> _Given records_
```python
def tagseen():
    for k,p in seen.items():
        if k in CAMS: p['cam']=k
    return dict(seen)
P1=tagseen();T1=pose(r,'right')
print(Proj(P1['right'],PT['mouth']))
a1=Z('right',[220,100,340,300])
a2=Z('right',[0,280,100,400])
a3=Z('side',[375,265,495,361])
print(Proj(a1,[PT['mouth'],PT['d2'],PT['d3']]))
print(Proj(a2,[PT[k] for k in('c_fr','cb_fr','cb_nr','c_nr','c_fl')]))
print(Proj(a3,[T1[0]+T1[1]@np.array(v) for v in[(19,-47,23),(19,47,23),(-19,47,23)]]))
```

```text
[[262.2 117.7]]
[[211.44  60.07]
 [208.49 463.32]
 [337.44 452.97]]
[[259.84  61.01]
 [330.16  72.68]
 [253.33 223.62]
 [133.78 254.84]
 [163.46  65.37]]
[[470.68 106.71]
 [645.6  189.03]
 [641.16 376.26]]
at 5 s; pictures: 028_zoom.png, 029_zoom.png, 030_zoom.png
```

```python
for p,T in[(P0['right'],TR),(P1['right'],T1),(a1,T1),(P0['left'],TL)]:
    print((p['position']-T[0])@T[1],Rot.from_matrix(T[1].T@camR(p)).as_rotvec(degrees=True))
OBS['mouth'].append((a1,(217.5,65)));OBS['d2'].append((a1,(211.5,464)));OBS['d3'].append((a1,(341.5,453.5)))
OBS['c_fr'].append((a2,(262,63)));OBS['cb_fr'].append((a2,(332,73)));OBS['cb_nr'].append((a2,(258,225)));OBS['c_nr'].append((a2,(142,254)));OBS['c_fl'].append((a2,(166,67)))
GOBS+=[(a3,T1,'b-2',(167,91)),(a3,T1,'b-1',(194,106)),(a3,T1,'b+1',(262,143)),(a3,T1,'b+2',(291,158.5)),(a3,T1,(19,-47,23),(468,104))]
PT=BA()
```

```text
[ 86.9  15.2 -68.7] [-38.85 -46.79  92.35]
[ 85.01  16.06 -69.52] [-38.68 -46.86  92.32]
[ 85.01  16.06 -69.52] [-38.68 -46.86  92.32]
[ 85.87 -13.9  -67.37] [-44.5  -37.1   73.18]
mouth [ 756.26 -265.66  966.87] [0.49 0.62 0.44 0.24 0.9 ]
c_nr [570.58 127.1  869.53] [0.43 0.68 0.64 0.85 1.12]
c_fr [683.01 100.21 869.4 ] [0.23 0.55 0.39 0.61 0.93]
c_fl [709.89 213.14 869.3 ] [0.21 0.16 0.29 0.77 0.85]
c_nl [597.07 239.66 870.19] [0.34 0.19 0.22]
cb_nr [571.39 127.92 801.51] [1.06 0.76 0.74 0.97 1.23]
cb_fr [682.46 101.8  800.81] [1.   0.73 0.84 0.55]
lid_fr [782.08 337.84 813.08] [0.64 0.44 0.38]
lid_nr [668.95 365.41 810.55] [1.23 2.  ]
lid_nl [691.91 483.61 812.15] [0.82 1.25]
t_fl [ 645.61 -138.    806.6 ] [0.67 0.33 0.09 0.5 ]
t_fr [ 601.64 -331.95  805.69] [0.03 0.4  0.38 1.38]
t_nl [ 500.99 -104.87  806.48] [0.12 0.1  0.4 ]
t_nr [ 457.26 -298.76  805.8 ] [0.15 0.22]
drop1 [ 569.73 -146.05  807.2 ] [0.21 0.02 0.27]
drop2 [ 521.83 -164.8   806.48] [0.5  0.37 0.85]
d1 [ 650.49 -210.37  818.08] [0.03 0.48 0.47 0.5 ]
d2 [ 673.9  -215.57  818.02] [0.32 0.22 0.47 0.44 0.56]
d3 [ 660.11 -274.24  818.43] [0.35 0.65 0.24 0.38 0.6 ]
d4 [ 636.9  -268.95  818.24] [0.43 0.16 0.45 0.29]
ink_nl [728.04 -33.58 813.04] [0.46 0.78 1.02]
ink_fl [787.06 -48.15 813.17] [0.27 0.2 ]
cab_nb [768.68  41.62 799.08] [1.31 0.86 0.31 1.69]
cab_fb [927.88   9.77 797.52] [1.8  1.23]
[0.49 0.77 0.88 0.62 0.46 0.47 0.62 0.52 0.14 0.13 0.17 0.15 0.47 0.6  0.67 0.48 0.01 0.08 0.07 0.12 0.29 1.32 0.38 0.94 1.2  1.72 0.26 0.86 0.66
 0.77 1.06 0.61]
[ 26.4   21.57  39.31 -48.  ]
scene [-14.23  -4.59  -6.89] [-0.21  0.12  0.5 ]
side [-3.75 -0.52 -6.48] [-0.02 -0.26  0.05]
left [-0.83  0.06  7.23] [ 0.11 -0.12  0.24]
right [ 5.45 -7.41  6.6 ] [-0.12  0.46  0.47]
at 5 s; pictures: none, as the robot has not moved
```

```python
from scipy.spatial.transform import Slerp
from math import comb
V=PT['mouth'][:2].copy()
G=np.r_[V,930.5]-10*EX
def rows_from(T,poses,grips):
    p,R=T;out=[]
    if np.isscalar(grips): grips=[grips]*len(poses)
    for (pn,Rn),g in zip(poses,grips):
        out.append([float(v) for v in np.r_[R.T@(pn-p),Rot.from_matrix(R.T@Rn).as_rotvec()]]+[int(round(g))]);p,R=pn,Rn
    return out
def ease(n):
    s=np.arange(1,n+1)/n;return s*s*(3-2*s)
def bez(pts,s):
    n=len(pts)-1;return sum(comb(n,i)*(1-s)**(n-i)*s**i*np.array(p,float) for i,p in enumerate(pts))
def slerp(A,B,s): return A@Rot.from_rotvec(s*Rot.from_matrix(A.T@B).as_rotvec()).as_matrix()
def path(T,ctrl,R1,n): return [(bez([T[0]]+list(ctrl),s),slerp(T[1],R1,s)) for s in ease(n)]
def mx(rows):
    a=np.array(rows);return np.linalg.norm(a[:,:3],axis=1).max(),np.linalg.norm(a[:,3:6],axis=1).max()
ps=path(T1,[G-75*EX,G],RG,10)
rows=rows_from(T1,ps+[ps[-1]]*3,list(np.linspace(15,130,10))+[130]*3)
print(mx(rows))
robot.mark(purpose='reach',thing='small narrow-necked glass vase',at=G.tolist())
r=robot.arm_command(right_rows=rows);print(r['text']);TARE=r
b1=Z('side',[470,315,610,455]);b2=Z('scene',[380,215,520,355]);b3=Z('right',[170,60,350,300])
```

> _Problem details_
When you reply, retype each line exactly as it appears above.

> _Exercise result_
```python
def tagseen():
    for k,p in seen.items():
        if k in CAMS: p['cam']=k
    return dict(seen)
P1=tagseen();T1=pose(r,'right')
print(Proj(P1['right'],PT['mouth']))
a1=Z('right',[220,100,340,300])
a2=Z('right',[0,280,100,400])
a3=Z('side',[375,265,495,361])
print(Proj(a1,[PT['mouth'],PT['d2'],PT['d3']]))
print(Proj(a2,[PT[k] for k in('c_fr','cb_fr','cb_nr','c_nr','c_fl')]))
print(Proj(a3,[T1[0]+T1[1]@np.array(v) for v in[(19,-47,23),(19,47,23),(-19,47,23)]]))
```

```text
[[262.2 117.7]]
[[211.44  60.07]
 [208.49 463.32]
 [337.44 452.97]]
[[259.84  61.01]
 [330.16  72.68]
 [253.33 223.62]
 [133.78 254.84]
 [163.46  65.37]]
[[470.68 106.71]
 [645.6  189.03]
 [641.16 376.26]]
at 5 s; pictures: 028_zoom.png, 029_zoom.png, 030_zoom.png
```

```python
for p,T in[(P0['right'],TR),(P1['right'],T1),(a1,T1),(P0['left'],TL)]:
    print((p['position']-T[0])@T[1],Rot.from_matrix(T[1].T@camR(p)).as_rotvec(degrees=True))
OBS['mouth'].append((a1,(217.5,65)));OBS['d2'].append((a1,(211.5,464)));OBS['d3'].append((a1,(341.5,453.5)))
OBS['c_fr'].append((a2,(262,63)));OBS['cb_fr'].append((a2,(332,73)));OBS['cb_nr'].append((a2,(258,225)));OBS['c_nr'].append((a2,(142,254)));OBS['c_fl'].append((a2,(166,67)))
GOBS+=[(a3,T1,'b-2',(167,91)),(a3,T1,'b-1',(194,106)),(a3,T1,'b+1',(262,143)),(a3,T1,'b+2',(291,158.5)),(a3,T1,(19,-47,23),(468,104))]
PT=BA()
```

```text
[ 86.9  15.2 -68.7] [-38.85 -46.79  92.35]
[ 85.01  16.06 -69.52] [-38.68 -46.86  92.32]
[ 85.01  16.06 -69.52] [-38.68 -46.86  92.32]
[ 85.87 -13.9  -67.37] [-44.5  -37.1   73.18]
mouth [ 756.26 -265.66  966.87] [0.49 0.62 0.44 0.24 0.9 ]
c_nr [570.58 127.1  869.53] [0.43 0.68 0.64 0.85 1.12]
c_fr [683.01 100.21 869.4 ] [0.23 0.55 0.39 0.61 0.93]
c_fl [709.89 213.14 869.3 ] [0.21 0.16 0.29 0.77 0.85]
c_nl [597.07 239.66 870.19] [0.34 0.19 0.22]
cb_nr [571.39 127.92 801.51] [1.06 0.76 0.74 0.97 1.23]
cb_fr [682.46 101.8  800.81] [1.   0.73 0.84 0.55]
lid_fr [782.08 337.84 813.08] [0.64 0.44 0.38]
lid_nr [668.95 365.41 810.55] [1.23 2.  ]
lid_nl [691.91 483.61 812.15] [0.82 1.25]
t_fl [ 645.61 -138.    806.6 ] [0.67 0.33 0.09 0.5 ]
t_fr [ 601.64 -331.95  805.69] [0.03 0.4  0.38 1.38]
t_nl [ 500.99 -104.87  806.48] [0.12 0.1  0.4 ]
t_nr [ 457.26 -298.76  805.8 ] [0.15 0.22]
drop1 [ 569.73 -146.05  807.2 ] [0.21 0.02 0.27]
drop2 [ 521.83 -164.8   806.48] [0.5  0.37 0.85]
d1 [ 650.49 -210.37  818.08] [0.03 0.48 0.47 0.5 ]
d2 [ 673.9  -215.57  818.02] [0.32 0.22 0.47 0.44 0.56]
d3 [ 660.11 -274.24  818.43] [0.35 0.65 0.24 0.38 0.6 ]
d4 [ 636.9  -268.95  818.24] [0.43 0.16 0.45 0.29]
ink_nl [728.04 -33.58 813.04] [0.46 0.78 1.02]
ink_fl [787.06 -48.15 813.17] [0.27 0.2 ]
cab_nb [768.68  41.62 799.08] [1.31 0.86 0.31 1.69]
cab_fb [927.88   9.77 797.52] [1.8  1.23]
[0.49 0.77 0.88 0.62 0.46 0.47 0.62 0.52 0.14 0.13 0.17 0.15 0.47 0.6  0.67 0.48 0.01 0.08 0.07 0.12 0.29 1.32 0.38 0.94 1.2  1.72 0.26 0.86 0.66
 0.77 1.06 0.61]
[ 26.4   21.57  39.31 -48.  ]
scene [-14.23  -4.59  -6.89] [-0.21  0.12  0.5 ]
side [-3.75 -0.52 -6.48] [-0.02 -0.26  0.05]
left [-0.83  0.06  7.23] [ 0.11 -0.12  0.24]
right [ 5.45 -7.41  6.6 ] [-0.12  0.46  0.47]
at 5 s; pictures: none, as the robot has not moved
```

```python
from scipy.spatial.transform import Slerp
from math import comb
V=PT['mouth'][:2].copy()
G=np.r_[V,930.5]-10*EX
def rows_from(T,poses,grips):
    p,R=T;out=[]
    if np.isscalar(grips): grips=[grips]*len(poses)
    for (pn,Rn),g in zip(poses,grips):
        out.append([float(v) for v in np.r_[R.T@(pn-p),Rot.from_matrix(R.T@Rn).as_rotvec()]]+[int(round(g))]);p,R=pn,Rn
    return out
def ease(n):
    s=np.arange(1,n+1)/n;return s*s*(3-2*s)
def bez(pts,s):
    n=len(pts)-1;return sum(comb(n,i)*(1-s)**(n-i)*s**i*np.array(p,float) for i,p in enumerate(pts))
def slerp(A,B,s): return A@Rot.from_rotvec(s*Rot.from_matrix(A.T@B).as_rotvec()).as_matrix()
def path(T,ctrl,R1,n): return [(bez([T[0]]+list(ctrl),s),slerp(T[1],R1,s)) for s in ease(n)]
def mx(rows):
    a=np.array(rows);return np.linalg.norm(a[:,:3],axis=1).max(),np.linalg.norm(a[:,3:6],axis=1).max()
ps=path(T1,[G-75*EX,G],RG,10)
rows=rows_from(T1,ps+[ps[-1]]*3,list(np.linspace(15,130,10))+[130]*3)
print(mx(rows))
robot.mark(purpose='reach',thing='small narrow-necked glass vase',at=G.tolist())
r=robot.arm_command(right_rows=rows);print(r['text']);TARE=r
b1=Z('side',[470,315,610,455]);b2=Z('scene',[380,215,520,355]);b3=Z('right',[170,60,350,300])
```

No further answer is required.